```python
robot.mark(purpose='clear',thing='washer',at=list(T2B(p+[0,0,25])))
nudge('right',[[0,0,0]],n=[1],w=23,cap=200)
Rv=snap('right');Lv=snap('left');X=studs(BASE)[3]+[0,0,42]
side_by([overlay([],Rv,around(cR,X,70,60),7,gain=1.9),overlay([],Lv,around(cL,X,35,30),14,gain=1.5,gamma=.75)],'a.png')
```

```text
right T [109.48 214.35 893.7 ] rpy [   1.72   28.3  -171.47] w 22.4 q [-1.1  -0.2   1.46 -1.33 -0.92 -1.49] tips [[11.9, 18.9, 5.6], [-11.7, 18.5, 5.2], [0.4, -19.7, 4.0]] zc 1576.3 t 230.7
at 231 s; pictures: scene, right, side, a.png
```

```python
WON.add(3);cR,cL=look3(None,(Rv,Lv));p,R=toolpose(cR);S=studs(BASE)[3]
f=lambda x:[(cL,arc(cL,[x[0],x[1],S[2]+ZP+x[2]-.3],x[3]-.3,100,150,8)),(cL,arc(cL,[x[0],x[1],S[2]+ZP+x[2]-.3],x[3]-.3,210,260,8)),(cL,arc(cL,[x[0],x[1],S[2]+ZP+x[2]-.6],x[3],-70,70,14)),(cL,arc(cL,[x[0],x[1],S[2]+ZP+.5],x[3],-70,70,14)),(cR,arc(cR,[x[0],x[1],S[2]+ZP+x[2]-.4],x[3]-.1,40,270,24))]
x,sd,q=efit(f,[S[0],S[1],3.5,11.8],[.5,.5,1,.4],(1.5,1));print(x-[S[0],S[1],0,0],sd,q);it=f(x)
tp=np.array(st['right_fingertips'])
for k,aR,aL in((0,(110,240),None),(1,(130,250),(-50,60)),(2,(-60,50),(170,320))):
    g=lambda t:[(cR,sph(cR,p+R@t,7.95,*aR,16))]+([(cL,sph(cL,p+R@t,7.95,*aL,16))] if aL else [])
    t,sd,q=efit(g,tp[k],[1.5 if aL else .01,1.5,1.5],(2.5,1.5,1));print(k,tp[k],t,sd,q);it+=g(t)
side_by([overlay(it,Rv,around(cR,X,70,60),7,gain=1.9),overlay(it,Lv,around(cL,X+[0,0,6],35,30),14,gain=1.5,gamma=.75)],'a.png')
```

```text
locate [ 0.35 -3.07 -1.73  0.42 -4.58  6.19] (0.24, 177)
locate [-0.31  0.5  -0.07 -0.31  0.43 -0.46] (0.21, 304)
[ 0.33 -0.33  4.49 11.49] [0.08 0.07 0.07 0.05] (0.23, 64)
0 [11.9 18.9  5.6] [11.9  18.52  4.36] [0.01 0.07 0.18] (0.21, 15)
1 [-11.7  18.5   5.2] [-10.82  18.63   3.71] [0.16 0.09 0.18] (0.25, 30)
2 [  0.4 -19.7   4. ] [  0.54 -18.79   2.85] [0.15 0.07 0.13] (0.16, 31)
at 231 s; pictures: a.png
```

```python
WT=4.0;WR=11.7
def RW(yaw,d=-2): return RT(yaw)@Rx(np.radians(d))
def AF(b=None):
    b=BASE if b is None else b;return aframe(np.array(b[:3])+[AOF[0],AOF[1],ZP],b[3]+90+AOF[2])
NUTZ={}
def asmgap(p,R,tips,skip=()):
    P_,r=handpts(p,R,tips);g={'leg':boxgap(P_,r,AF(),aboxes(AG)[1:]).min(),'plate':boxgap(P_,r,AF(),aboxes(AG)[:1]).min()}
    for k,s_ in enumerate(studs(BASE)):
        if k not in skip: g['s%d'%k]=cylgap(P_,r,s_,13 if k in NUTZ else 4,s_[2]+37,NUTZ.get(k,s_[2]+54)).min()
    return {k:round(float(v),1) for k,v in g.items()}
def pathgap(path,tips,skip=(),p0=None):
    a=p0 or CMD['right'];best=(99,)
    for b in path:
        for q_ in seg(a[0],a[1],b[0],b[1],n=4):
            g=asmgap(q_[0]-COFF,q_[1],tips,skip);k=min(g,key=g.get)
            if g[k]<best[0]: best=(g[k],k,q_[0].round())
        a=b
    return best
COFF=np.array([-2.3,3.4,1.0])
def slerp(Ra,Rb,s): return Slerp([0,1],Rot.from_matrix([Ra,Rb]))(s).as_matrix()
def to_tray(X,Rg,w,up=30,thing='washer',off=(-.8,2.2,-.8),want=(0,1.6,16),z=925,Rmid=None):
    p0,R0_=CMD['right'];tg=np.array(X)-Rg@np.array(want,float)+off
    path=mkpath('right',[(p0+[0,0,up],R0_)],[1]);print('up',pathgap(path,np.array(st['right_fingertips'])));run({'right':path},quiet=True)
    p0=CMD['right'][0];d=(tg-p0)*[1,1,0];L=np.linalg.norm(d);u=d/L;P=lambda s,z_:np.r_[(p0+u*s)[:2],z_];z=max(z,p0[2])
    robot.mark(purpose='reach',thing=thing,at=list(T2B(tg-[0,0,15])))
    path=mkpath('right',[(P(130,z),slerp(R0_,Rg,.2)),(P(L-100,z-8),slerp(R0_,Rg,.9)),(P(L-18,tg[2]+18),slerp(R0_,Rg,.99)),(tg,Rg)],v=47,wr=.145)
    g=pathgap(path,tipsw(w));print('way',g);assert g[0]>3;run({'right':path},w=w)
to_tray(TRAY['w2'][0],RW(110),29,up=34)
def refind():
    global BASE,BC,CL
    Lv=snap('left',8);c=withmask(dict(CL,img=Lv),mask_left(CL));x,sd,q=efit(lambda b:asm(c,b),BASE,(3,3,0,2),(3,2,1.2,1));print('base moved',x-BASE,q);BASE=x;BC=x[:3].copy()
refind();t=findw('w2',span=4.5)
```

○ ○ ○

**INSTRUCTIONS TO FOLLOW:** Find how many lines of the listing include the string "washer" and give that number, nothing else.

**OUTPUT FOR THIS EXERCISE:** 2